Secondorris johnson Is an honest man. This can be seen in the number of times he declares his honesty.In his written submissions to the committee CongressmanThe word “honesty” came up in one form or another about 20 times in an inquiry into whether he intended to mislead Parliament about the Partygate issue. During the three-hour hearing on March 22, he offered more honesty, even being “candid” at one point. Nothing says honesty like declaring your honesty more than 20 times in two days.
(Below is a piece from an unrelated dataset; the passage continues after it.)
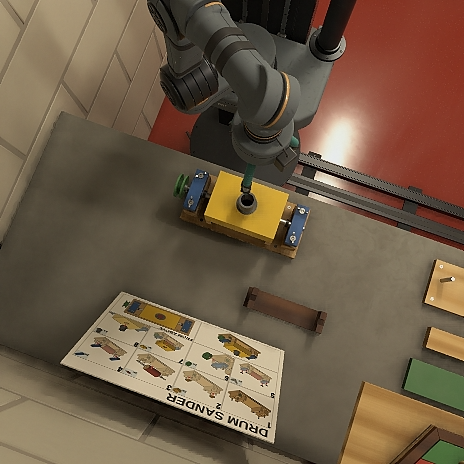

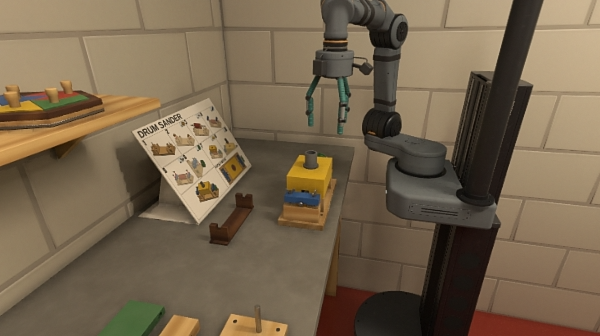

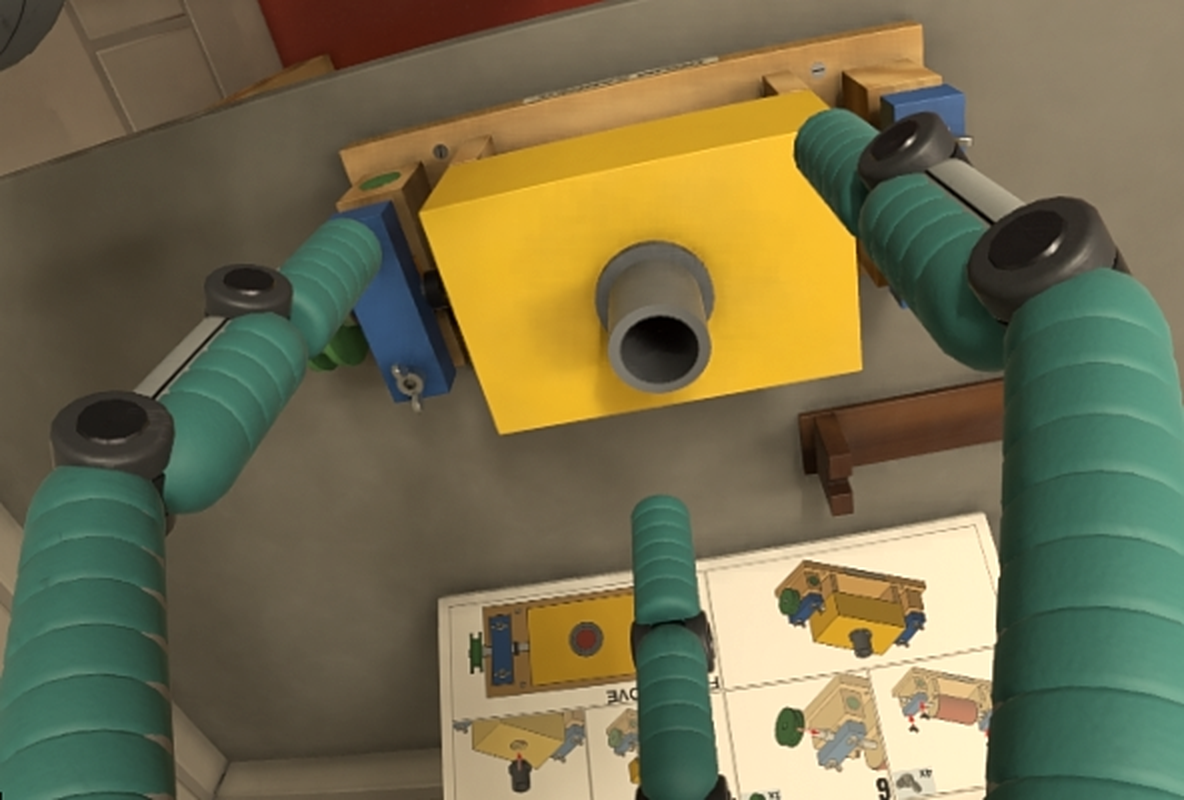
Mr Johnson first came to national attention in the bbc A comedy show called “I have news for you.” Those episodes look more like a prophecy now: Privilege Committee, applause. It was all there: the hair; the rants; the allegations of misconduct. And of course, honesty. Asked about the alleged crime, he replied: “Honestly, I don’t remember.”
It didn’t matter then. He’s so funny, so blond, and so charming.As the presenter of the show said at the time: “Everybody’s gonna fall in love with you.” Much of the UK did – as a Congressman, then as mayor of London, then all the way to Downing Street. Mr Johnson also loved the country so much that he became the first British prime minister of an unknown number of children.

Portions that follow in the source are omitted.